Zielonogórzanie przyzwyczaili się już do jadłodzielni. - Mamy sygnały, że mieszkańcy często w ten sposób przekazują sobie jedzenie. Dlatego pomyśleliśmy o kolejnej lokalizacji. My ze swojej strony staramy się utrzymać miejsca w czystości - wyjaśnia A. Duciewicz-Kaczmarek. I dodaje, że inicjatywa nie byłaby możliwa, gdyby nie wsparcie. - Jesteśmy organizacją non-profit, opieramy się na pracy wolontariackiej. Bardzo dziękuję wszystkim, którzy przekazali dary na jadłodzielnię. Dziękuję też miastu, bo to ono opłaca prąd w punkcie przy ul. Moniuszki. Z kolei przy ul. Porzeczkowej robią to prywatni właściciele działki, gdzie znajduje się nasza instalacja - tłumaczy.

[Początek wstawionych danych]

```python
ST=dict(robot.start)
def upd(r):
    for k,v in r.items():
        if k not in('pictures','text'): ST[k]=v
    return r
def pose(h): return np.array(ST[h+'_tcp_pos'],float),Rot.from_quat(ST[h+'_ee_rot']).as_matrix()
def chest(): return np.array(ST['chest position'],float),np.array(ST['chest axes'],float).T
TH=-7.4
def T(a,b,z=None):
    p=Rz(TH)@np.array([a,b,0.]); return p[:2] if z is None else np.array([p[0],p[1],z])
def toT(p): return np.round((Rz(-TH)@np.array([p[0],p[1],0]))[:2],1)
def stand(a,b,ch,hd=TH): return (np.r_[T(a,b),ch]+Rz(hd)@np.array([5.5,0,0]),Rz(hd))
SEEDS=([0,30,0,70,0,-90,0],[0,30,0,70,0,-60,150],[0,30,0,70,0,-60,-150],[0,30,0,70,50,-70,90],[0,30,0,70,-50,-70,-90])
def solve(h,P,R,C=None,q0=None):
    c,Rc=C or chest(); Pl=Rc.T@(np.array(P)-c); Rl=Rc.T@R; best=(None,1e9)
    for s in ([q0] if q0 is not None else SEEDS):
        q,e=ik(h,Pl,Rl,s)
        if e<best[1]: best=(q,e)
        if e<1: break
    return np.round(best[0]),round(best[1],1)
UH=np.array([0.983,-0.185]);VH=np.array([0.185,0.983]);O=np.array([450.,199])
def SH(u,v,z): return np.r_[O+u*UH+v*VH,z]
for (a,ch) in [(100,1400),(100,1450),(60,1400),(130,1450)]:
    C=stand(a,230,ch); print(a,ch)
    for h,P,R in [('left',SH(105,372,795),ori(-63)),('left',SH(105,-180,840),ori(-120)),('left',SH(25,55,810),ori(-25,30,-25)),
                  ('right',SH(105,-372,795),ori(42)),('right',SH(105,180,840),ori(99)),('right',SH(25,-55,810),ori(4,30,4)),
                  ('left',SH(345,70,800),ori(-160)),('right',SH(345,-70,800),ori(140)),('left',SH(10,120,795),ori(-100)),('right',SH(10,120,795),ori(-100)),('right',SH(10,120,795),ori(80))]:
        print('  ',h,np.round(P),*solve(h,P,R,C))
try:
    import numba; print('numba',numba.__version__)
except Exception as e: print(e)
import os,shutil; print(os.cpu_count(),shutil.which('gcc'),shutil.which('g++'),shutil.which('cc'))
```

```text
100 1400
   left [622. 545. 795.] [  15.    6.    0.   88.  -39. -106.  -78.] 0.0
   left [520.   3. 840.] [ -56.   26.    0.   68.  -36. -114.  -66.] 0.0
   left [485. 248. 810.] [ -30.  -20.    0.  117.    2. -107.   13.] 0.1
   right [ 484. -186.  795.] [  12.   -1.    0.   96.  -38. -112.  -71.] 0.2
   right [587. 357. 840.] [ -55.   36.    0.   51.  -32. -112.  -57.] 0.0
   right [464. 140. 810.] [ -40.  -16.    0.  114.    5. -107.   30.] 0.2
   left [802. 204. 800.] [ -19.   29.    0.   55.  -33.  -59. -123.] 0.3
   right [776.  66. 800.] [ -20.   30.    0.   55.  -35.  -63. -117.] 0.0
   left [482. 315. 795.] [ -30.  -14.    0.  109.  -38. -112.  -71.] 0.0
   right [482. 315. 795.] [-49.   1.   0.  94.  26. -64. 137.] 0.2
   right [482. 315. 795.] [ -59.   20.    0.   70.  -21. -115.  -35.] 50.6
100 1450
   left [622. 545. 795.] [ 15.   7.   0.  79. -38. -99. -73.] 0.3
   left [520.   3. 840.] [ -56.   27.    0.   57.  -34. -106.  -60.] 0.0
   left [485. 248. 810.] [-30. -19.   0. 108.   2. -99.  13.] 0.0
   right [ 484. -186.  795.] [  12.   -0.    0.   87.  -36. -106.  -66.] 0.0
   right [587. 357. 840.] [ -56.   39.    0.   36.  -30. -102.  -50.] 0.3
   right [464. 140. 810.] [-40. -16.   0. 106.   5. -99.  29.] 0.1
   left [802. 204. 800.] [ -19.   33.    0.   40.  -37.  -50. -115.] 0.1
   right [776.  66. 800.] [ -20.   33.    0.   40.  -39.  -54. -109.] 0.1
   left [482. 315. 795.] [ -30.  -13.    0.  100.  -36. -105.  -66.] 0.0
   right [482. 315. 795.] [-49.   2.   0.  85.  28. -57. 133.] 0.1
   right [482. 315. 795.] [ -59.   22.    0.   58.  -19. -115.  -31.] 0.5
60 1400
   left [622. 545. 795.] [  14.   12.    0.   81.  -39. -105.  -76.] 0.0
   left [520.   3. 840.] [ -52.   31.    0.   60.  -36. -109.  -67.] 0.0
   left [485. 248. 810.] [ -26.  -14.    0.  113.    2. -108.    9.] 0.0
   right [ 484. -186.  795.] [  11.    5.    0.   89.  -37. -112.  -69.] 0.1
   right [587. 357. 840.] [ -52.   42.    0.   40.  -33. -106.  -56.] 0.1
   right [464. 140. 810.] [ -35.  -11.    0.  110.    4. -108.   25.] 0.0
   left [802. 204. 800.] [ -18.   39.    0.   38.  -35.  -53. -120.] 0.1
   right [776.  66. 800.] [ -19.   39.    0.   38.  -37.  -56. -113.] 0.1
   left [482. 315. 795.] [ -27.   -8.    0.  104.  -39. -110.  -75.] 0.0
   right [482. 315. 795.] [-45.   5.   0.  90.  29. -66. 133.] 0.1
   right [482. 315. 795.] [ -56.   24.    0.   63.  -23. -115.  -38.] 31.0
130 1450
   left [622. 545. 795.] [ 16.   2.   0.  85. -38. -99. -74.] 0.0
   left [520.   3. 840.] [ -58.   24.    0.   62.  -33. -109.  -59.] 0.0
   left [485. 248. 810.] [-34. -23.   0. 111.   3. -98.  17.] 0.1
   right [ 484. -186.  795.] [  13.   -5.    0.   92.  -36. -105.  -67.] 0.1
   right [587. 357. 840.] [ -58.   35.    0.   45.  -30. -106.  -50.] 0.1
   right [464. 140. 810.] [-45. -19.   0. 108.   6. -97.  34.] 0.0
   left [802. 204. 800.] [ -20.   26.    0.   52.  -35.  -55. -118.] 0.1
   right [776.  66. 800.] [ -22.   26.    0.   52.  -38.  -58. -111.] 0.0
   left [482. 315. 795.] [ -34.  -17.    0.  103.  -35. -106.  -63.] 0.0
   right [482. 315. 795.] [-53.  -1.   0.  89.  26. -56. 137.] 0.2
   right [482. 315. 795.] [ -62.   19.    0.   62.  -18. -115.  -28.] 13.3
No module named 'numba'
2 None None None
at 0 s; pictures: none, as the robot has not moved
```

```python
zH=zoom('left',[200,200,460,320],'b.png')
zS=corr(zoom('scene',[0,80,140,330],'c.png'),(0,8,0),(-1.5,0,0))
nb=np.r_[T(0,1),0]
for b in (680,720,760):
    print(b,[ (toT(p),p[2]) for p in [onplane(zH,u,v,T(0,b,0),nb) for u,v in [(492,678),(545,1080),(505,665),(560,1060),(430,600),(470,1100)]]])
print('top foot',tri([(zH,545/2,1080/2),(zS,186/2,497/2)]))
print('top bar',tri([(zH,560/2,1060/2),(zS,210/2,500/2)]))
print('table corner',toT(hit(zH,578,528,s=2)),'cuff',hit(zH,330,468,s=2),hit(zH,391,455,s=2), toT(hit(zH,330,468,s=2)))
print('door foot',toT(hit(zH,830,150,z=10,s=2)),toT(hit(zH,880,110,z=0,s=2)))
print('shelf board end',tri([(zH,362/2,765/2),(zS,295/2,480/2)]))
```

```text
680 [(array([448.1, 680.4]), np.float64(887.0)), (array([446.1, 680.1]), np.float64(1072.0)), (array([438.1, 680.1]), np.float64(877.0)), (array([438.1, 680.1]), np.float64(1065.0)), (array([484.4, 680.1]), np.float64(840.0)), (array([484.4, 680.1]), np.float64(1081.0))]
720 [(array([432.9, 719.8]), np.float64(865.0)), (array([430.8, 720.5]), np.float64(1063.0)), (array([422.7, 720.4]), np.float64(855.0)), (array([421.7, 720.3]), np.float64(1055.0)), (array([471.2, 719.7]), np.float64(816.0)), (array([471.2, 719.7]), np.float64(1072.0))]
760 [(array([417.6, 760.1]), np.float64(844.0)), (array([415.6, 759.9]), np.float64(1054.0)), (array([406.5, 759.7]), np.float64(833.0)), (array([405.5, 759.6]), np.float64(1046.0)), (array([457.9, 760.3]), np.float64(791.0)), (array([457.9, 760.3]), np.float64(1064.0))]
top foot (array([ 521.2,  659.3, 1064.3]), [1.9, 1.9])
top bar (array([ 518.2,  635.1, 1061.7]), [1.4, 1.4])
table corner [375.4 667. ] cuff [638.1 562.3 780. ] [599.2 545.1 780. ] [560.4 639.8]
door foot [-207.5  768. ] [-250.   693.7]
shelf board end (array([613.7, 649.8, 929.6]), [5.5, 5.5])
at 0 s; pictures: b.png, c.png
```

W budowę nowej jadłodzielni na Osiedlu Pomorskim włączył się radny Zbigniew Kuchta (Zielona Razem). - Wspólnie z przyjaciółmi wykonaliśmy już wylewkę oraz przyłącze. Pomagam, bo to pożyteczna i szczytna inicjatywa - wyjaśnia Z. Kuchta. - Mam nadzieję, że miejsce wkrótce będzie służyć wszystkim potrzebującym.